疾風。ナイトがそれを感じたのは一瞬だ。雫が言霊で巻き起こした槍のような風が、真横から子鬼を直撃して、数メートル先へ吹き飛ばす。さらにそこをいちごが狙撃して追い打ちをかけると、子鬼の体は黒い霧となって浄化された。
「助かったよ、雫ちゃん!」
ナイトは残りの子鬼めがけ、猛進する。
『もっと強くなりたい』。その願いが力に変わる。
ナイトの両目が紫に染まると同時、右手が変化を見せる。
先端部分の爪がより鋭く、より長くなる。そして、紫色の炎を纏い、周囲を熱風が駆け抜けた。
「輝鈴と同じ……鬼火か?」
雫が呟いた。
まるで空間ごと切り裂くかのような炎の爪による、一撃。
ナイトが右手を前方の子鬼達目掛けて、大きく爪を閃かせたのだ。
絶。その一撃は、その場にいた者をそれぞれ絶した。
真っ二つに絶たれた子鬼。
ナイトの見せた力に想像を絶した雫といちご。
一瞬で子鬼達は黒い霧となる。
「もっと、強くなりたいんだ……オレは……」
「ナイトくん、すごおおい!」
いちごは感激してナイトに抱きついた。柔らかさとぬくもりがナイトを未知の領域に誘うが、それを味わう間もなく急激にめまいが襲う。
「あ……れ?」
「おい、ナイト! しっかりしろ!」
雫がナイトの顔をぺちぺちと叩いたが、ナイトは完全に気を失ってしまったようだった。
雫といちごは、二人でナイトを抱えてユメヒコへと帰還することになった。
*****
雫がナイトの右手をつかみ、いちごがナイトの左手をつかんで、夜の住宅街を引きずりながら歩く。
外灯の光とは別に、空には上弦の月が輝いていて、三人を優しく照らしていた。
「ナイトのヤツ、俺の言った通りうまく育ってるだろ? ていうか、想像以上にこいつの力は未知数だな」
雫はちらりといちごを見て、笑った。そしていちごも雫に笑みを返す。
「うん。ナイトくんすごいね~。クリンネスタイムだけじゃなくて、レジもしーちゃんの教え方がいいのか、もうほとんど一人で任せても大丈夫そうだよお。きりりんも、影で褒めてたしね。きりりんはほんと素直じゃないなー。それにしても、さっすがしーちゃん。おーよしよし」
いちごはナイトの左手を離すと、雫に抱きついて頭を撫で回した。
雫は一瞬それにうっとりしたが、すぐにいちごの包囲から抜け出し、距離を取って顔を真っ赤にして喚き散らす。
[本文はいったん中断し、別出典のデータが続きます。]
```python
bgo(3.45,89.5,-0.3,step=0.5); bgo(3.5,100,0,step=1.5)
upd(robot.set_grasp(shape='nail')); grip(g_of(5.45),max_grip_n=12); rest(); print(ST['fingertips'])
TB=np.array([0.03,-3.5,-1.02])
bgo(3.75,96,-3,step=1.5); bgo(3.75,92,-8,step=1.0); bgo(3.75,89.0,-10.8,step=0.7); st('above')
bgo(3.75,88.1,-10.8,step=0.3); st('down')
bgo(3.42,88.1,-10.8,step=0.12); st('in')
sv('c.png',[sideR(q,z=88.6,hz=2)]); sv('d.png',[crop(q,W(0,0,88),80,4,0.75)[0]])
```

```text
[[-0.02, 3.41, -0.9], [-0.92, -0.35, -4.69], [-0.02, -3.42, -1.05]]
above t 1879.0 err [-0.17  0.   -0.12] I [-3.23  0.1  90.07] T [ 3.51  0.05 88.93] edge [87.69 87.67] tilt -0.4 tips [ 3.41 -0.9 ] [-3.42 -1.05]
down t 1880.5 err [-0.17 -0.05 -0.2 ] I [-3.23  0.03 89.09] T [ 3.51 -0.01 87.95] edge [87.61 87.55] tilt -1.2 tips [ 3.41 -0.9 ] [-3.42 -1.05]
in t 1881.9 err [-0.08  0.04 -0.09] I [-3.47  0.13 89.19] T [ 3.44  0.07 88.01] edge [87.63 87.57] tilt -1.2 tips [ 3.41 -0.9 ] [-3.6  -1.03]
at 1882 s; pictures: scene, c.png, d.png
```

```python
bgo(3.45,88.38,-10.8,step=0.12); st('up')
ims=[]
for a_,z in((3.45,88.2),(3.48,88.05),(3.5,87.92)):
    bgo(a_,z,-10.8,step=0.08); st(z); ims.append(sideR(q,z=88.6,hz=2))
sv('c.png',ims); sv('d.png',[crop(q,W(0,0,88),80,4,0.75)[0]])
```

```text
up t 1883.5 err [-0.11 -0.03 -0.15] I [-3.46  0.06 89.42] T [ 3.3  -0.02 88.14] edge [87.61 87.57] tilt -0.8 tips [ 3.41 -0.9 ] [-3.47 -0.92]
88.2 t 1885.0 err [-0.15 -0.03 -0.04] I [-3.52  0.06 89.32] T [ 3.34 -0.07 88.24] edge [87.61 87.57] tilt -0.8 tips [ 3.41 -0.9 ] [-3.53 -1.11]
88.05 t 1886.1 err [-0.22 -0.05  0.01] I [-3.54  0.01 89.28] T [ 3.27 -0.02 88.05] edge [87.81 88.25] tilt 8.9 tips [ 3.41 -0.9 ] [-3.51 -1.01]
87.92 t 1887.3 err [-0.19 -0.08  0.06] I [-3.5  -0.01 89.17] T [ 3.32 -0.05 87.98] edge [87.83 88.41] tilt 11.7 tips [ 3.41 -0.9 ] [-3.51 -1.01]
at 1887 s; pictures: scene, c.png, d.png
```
「アホ! やめろ! 抱きつくな、離れろ! 恥ずかしいだろが」
「しーちゃん照れてる照れてる~。あはは。かわい~」
雫がいちごに背を向けると、思い出したように呟いた。
「しっかし……おかしいな。確かに店で確認した時、このあたりの反応は、二つだけだったはずなンだが……」
「きっとアプリの故障だよー。気にしない気にしない。ね!」
「ま、たまにはそういうこともあるか……四月は何かと慌しい月だからな。負の感情がわきやすいっちゃわきやすいが……しかし……これは……最近、鬼の発生件数が多すぎやしないか?」
「う~ん。言われて見ればそうかもぉ」
「もしかしたら、『外道』の仕業かもしれねー……。一度、店長のアホに相談しとくか。おら、行くぞ。ナイトをこのまま野ざらしにしとくのも、かわいそうだろが」
「おっす! ユメヒコに帰るまでがクリンネスタイムだもんね!」
雫といちごは再びナイトの腕をつかみ、夜道を歩き出した。そして、その日のクリンネスタイムは無事終わったが、ナイトは目を覚まさず、ぐうぐう眠りこけ、結局そのまま二人はナイトを引きずって、吉備田荘の部屋に連れて帰ったのだった。